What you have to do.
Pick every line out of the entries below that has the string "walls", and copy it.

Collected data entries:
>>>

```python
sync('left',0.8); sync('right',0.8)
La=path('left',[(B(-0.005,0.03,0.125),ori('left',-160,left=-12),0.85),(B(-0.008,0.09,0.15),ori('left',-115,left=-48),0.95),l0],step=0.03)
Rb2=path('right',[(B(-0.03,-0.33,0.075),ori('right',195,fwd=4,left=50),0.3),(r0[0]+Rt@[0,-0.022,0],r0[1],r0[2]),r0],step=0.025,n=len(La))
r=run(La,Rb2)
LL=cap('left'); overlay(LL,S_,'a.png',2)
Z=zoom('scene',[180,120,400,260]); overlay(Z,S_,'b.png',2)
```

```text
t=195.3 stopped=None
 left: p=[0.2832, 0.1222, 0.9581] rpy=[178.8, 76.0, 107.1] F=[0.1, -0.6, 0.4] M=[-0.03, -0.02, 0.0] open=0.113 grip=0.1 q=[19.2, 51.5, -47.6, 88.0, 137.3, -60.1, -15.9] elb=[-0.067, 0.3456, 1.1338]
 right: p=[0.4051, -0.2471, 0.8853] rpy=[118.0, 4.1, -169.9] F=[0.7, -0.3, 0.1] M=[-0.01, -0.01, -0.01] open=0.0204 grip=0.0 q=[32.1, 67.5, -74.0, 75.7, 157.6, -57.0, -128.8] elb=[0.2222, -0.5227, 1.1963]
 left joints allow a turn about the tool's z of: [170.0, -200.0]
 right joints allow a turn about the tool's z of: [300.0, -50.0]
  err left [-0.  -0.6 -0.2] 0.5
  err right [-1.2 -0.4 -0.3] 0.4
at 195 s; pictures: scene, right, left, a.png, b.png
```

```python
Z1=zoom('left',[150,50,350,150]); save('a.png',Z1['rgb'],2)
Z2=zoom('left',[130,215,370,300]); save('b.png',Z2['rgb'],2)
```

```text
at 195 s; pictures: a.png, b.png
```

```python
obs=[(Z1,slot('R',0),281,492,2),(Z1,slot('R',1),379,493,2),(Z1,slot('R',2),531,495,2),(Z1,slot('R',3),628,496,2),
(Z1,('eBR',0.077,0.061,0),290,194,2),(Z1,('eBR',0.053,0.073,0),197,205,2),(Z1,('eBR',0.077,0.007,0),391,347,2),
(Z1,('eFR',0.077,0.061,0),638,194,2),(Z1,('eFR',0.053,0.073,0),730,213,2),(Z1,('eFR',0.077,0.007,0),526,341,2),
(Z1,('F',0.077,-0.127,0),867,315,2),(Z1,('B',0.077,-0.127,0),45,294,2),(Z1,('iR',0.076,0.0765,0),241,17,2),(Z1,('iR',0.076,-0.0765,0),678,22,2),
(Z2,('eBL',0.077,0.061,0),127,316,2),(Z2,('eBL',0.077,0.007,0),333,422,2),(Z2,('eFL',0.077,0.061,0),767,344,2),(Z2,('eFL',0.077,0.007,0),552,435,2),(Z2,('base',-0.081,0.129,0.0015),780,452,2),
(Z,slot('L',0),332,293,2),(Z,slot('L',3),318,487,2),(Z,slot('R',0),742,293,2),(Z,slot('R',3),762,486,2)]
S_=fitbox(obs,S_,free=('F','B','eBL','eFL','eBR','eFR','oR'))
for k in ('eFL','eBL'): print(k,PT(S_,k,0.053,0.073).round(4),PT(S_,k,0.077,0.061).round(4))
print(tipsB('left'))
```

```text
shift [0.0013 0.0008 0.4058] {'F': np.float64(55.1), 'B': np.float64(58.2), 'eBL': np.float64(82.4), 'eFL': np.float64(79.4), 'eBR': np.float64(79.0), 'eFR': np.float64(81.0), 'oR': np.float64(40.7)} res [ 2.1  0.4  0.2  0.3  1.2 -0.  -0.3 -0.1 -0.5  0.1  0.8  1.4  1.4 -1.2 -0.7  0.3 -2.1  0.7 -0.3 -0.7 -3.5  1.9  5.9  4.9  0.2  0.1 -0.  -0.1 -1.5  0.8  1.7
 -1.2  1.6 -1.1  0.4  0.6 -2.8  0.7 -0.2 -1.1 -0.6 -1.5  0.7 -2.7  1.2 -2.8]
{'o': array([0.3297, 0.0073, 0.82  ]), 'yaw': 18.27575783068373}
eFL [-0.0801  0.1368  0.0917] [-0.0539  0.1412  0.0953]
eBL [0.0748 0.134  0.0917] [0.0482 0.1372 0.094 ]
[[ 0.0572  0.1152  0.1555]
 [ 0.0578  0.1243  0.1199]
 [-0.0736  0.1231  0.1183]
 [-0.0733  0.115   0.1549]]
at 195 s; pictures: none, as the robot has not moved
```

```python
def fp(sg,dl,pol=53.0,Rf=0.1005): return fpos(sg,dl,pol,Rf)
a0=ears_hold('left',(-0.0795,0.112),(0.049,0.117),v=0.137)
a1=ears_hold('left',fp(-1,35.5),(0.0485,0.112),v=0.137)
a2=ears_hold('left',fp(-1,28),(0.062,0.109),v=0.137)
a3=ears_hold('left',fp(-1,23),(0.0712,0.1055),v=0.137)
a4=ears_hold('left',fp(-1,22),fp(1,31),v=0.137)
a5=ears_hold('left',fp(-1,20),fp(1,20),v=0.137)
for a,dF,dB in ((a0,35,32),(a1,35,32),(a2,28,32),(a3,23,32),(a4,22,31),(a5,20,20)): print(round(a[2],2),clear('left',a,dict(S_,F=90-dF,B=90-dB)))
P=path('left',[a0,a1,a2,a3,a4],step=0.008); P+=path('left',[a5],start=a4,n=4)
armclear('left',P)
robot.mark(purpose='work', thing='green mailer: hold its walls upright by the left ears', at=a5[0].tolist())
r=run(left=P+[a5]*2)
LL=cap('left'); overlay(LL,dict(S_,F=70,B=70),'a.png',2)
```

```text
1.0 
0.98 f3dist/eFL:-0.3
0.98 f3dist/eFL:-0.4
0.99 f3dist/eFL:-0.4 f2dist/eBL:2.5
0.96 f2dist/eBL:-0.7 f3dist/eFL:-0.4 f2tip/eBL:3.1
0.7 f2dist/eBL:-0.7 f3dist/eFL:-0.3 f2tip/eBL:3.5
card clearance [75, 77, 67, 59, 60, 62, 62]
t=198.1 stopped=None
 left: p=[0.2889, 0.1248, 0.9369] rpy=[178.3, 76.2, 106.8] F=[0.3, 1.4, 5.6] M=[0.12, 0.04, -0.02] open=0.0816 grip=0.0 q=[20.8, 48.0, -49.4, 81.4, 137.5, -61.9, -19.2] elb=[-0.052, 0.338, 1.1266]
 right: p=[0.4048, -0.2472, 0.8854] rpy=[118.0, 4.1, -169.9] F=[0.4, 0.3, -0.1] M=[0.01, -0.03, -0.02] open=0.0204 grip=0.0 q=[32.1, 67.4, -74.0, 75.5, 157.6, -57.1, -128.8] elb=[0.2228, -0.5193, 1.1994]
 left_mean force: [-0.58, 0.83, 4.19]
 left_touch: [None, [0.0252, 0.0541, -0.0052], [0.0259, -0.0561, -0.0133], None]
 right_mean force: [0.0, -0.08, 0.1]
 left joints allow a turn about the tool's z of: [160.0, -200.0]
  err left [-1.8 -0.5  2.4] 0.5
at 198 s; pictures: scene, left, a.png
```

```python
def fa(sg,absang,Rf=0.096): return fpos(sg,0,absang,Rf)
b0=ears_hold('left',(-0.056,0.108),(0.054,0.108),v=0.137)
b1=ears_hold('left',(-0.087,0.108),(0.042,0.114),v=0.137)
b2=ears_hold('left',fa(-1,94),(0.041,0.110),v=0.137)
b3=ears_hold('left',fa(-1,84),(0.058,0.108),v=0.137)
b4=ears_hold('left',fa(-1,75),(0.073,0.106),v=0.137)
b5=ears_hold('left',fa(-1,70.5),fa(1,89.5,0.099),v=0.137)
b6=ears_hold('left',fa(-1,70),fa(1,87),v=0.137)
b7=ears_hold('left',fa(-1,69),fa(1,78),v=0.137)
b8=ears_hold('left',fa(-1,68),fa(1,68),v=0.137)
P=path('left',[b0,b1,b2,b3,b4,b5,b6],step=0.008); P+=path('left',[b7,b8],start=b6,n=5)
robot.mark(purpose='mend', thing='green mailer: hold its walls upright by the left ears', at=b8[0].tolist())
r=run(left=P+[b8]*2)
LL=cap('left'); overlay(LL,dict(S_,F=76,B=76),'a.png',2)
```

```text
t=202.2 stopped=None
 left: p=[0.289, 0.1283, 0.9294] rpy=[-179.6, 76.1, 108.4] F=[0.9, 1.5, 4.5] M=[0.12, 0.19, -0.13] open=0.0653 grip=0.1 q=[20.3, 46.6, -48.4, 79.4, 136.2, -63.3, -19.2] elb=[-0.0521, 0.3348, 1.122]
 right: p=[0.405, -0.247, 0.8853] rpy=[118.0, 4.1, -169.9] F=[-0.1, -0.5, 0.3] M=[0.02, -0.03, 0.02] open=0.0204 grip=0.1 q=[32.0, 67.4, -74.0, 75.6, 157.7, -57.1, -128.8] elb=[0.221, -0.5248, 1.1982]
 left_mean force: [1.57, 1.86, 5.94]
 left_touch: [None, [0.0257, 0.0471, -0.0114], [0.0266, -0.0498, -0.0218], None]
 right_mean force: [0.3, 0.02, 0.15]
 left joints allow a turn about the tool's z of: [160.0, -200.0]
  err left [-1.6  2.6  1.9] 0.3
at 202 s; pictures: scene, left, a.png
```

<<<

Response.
robot.mark(purpose='work', thing='green mailer: hold its walls upright by the left ears', at=a5[0].tolist())
robot.mark(purpose='mend', thing='green mailer: hold its walls upright by the left ears', at=b8[0].tolist())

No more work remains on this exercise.